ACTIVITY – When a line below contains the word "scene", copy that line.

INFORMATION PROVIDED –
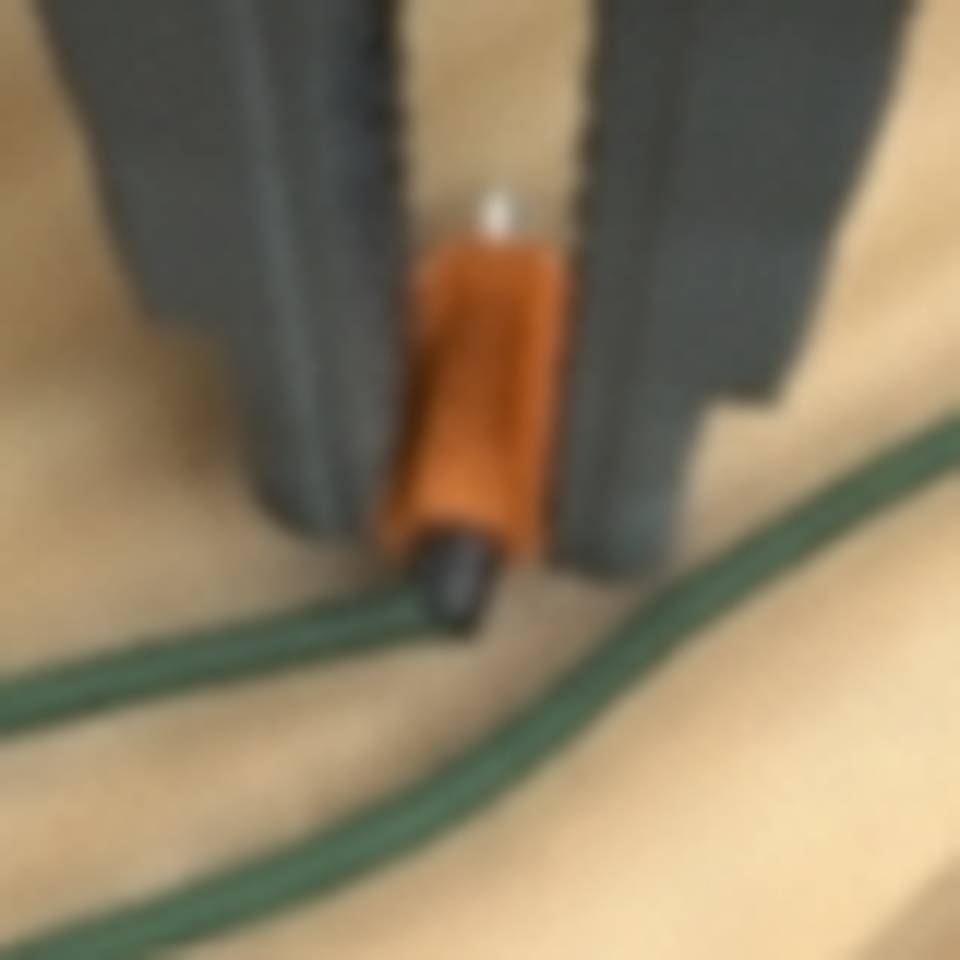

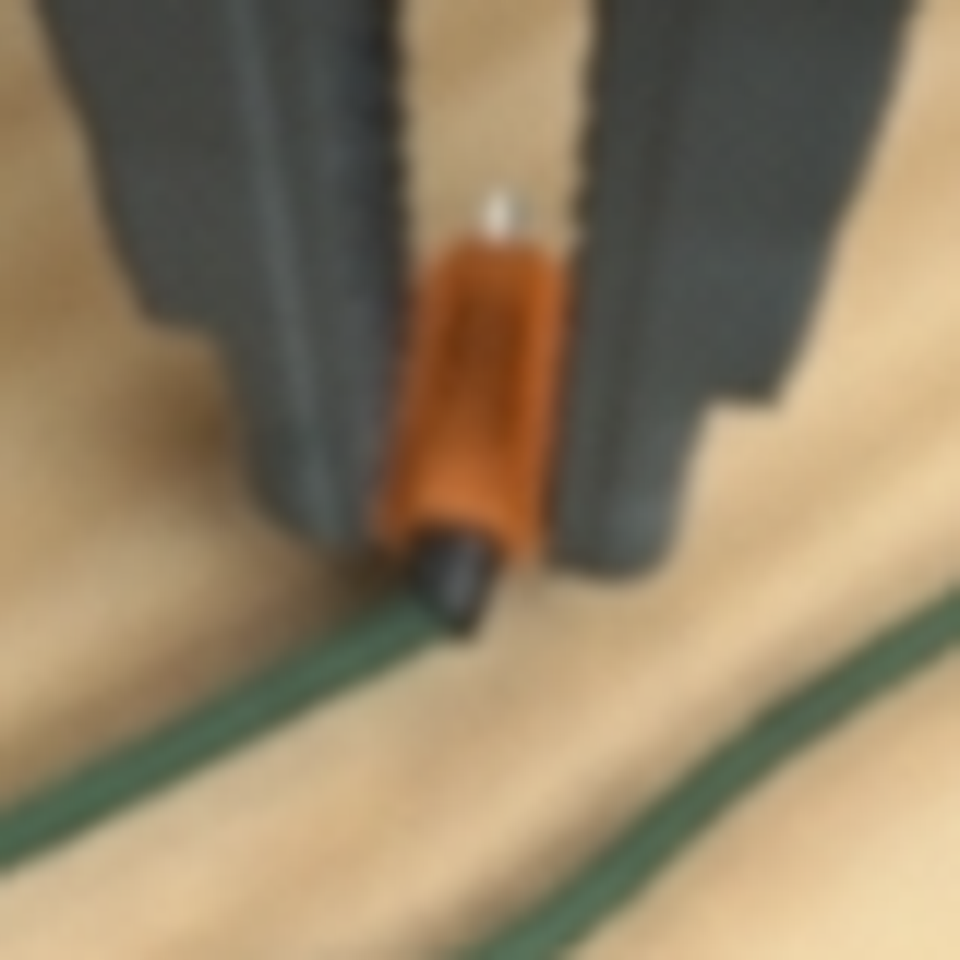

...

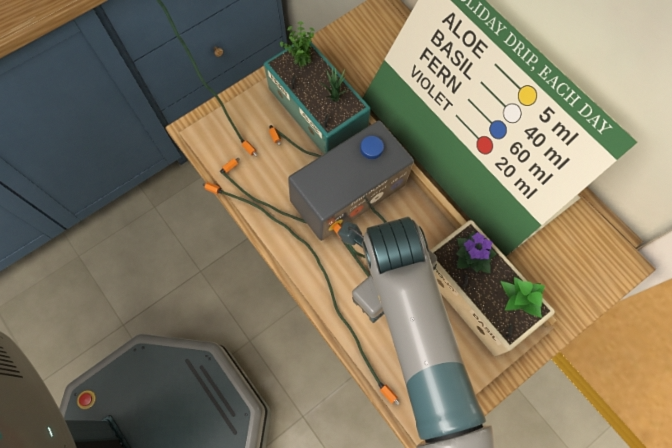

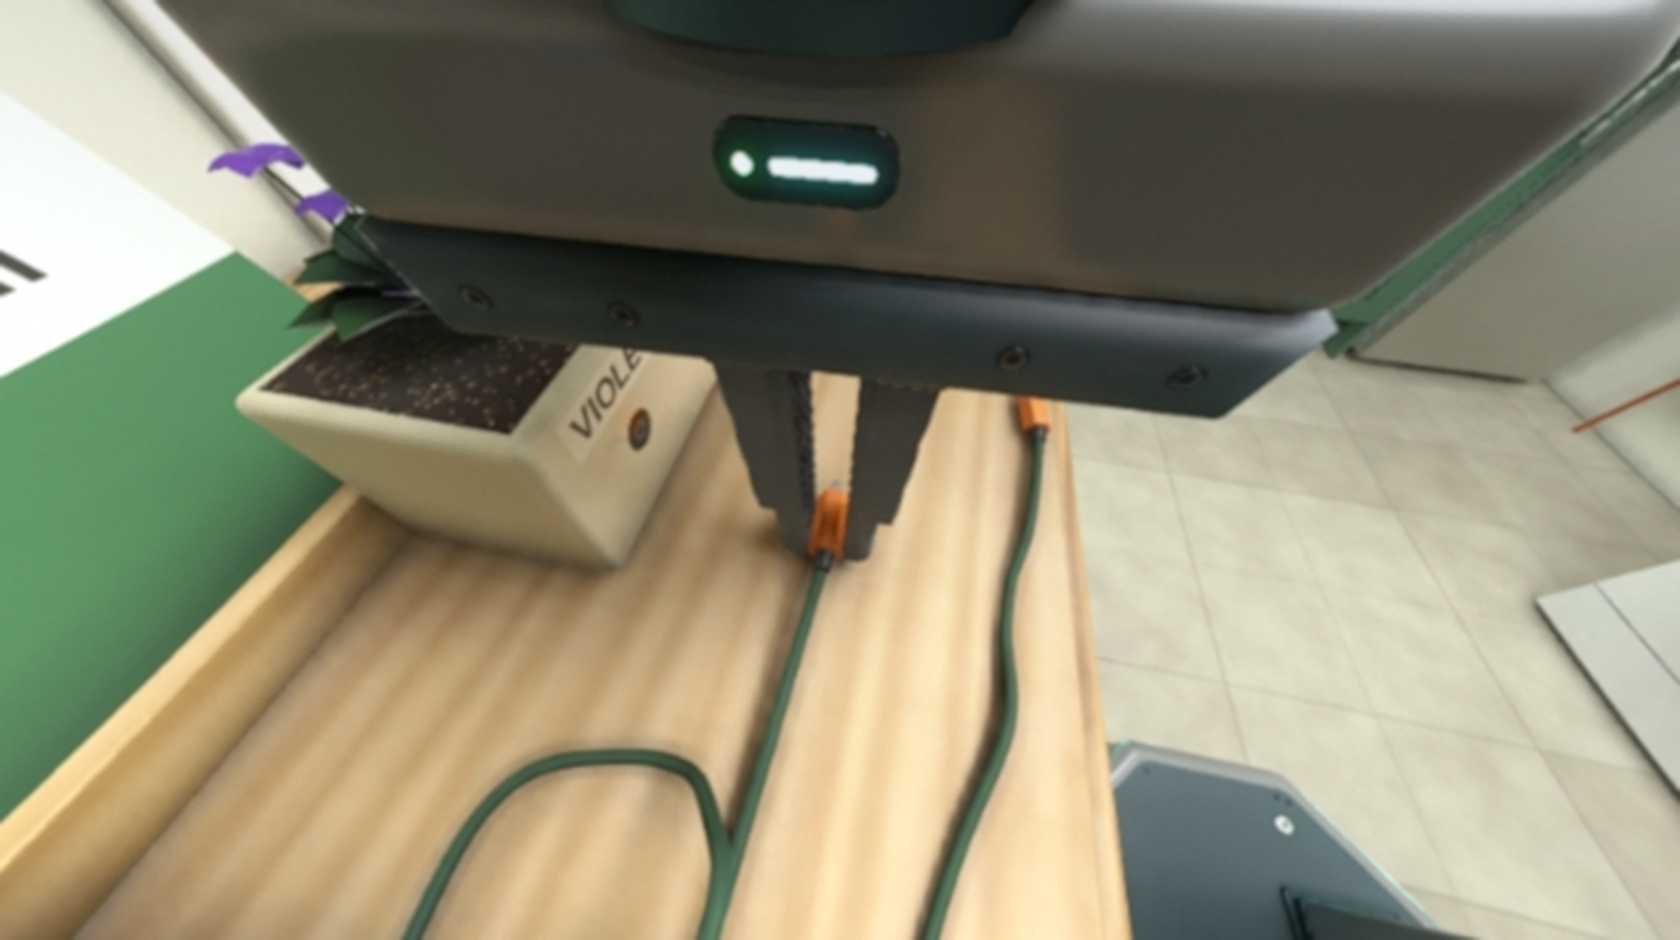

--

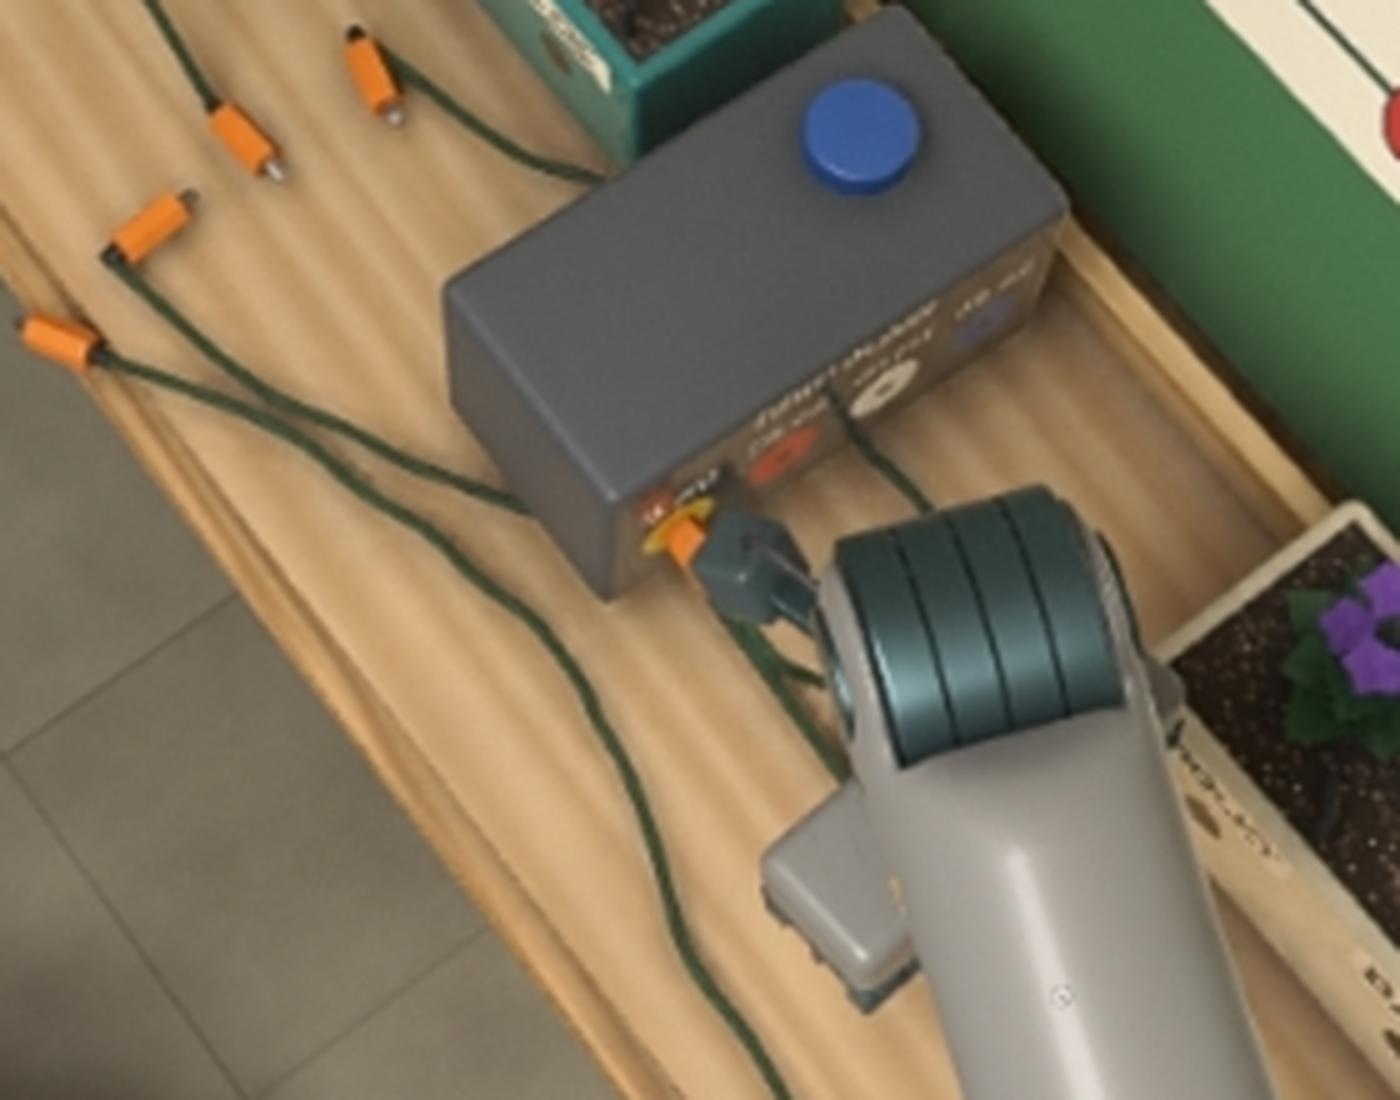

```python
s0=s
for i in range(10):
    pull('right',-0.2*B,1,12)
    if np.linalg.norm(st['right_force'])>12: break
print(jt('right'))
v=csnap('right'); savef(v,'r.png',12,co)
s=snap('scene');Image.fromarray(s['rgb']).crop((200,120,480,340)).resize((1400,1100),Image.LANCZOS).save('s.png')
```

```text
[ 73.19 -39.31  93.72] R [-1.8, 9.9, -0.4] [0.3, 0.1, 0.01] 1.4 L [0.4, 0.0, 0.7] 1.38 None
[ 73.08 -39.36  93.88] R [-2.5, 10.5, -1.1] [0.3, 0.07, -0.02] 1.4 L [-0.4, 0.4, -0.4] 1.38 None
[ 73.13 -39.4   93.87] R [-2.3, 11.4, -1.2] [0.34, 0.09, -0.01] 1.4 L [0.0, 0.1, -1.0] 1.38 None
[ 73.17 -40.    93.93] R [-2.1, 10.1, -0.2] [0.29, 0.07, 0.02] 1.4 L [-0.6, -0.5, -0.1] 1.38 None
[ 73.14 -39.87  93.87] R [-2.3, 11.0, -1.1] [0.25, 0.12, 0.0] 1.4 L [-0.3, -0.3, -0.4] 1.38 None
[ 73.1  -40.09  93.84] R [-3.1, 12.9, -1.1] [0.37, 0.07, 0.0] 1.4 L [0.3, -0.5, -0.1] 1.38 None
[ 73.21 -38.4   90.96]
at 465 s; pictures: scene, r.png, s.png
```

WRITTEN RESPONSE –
s=snap('scene');Image.fromarray(s['rgb']).crop((200,120,480,340)).resize((1400,1100),Image.LANCZOS).save('s.png')
at 465 s; pictures: scene, r.png, s.png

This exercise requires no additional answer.